これで見た目はモノクロ写真に仕上がりました。
現時点で、データはRGB画像です。
RGB画像のままで、見た目はモノクロ写真として仕上がった状態です。
RGBモードの画像でも気にせずにとりあえずPSDで保存します。
方法2 Camera Rawを使う方法
Camera Rawフィルターでグレースケール化
JPGなどの写真のデータをPhotoshopで開きます。
[ レイヤー > レイヤーを複製 ]と進み、背景レイヤーを複製します。
レイヤーパネル上で複製したレイヤーを選択し、[ レイヤー > スマートオブジェクト > スマートオブジェクトに変換 ]と進み、複製したレイヤーをスマートオブジェクトに変換します。
背景をコピーしたレイヤーを選択し、[ フィルター > Camera Rawフィルター ]と進み、Camera Rawフィルターの画面を開きます。
「HSL/グレースケール」のタブをクリックします。
グレースケールにチェックを入れます。
写真がグレースケールになります。
グレースケール化の調整をする前に、基本調整タブをクリックし、露光量スライダーを動かして写真の明るさをおおまかに調整しておきます。ざっとでいいです。
「HSL/グレースケール」のタブをクリックします。
「グレースケールミックス」の各色スライダーを動かして、モノクロ写真が良い仕上がりになるよう調整します。
オレンジやイエロー・レッドのスライダーは人の顔の明るさに大きく影響するので、プラス側に動かすと顔が明るめになります。ただしプラスに動かし過ぎると立体感が失われたりノイズが浮き出てきたりするので、そうならないように加減します。

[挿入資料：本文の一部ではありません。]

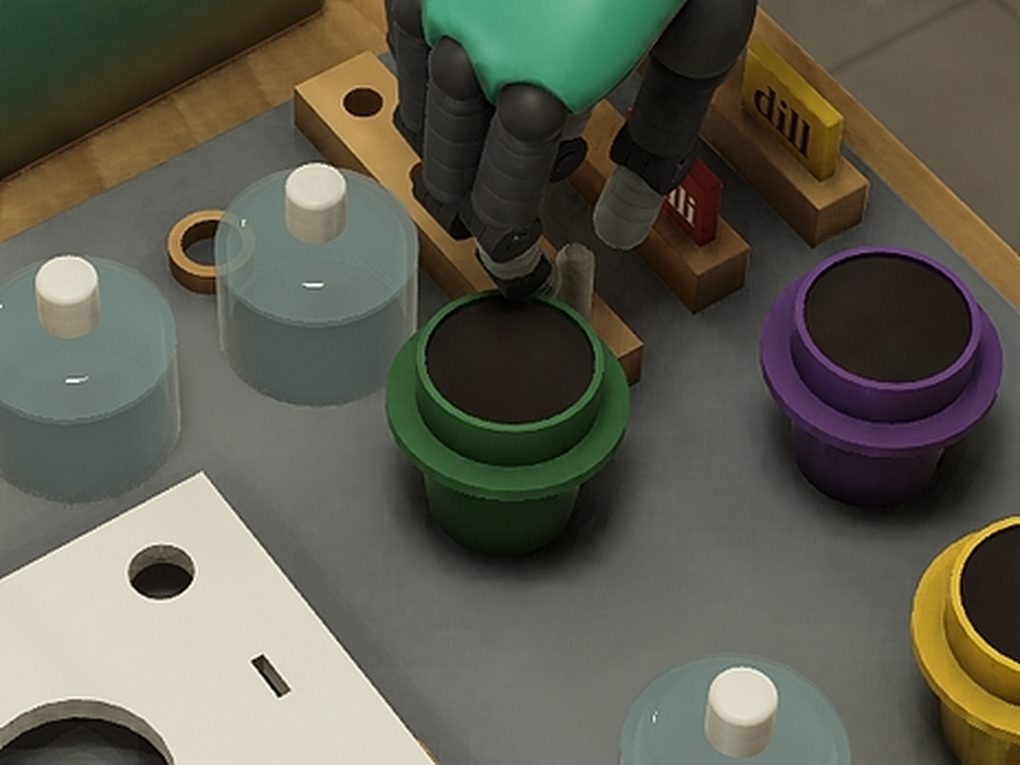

その他、カラー状態で別の色のものがモノクロ写真にした結果同じ濃さになって区別がつかなくなることのないように、スライダーを動かして調整します。
Camera Rawフィルターでレンジ、明るさ、コントラストの調整
基本調整タブをクリックします。
露光量のスライダーで写真全体の明るさを調整します。
左のプレビュー画面には白飛びしている場所に白飛び警告の赤色が表示されます。ハイライトのスライダーを、プレビュー画面の白飛びの警告の赤い部分が消えるまでマイナス側に動かします。
暗い部分が暗すぎる場合は、シャドウのスライダーをプラス側に動かして暗い部分を明るくします。
トーンカーブのタブをクリックします。
パラメトリックタブ内で、ダークのスライダーをマイナス側に動かして、ヒストグラムのシャドウ側を詰めてシャドウを引き締めます。
トーンカーブの中央のスライダーを右に動かして、コントラストを強めます。
基本調整タブで、明瞭度を上げて、写真のコントラストを高めます。目安は10〜30くらいです。写真によっては必要無い場合も、50くらいかけた方が良い場合もあります。
露光量、ハイライト、シャドウ、トーンカーブの微調整を繰り返して、写真を良い仕上がりにします。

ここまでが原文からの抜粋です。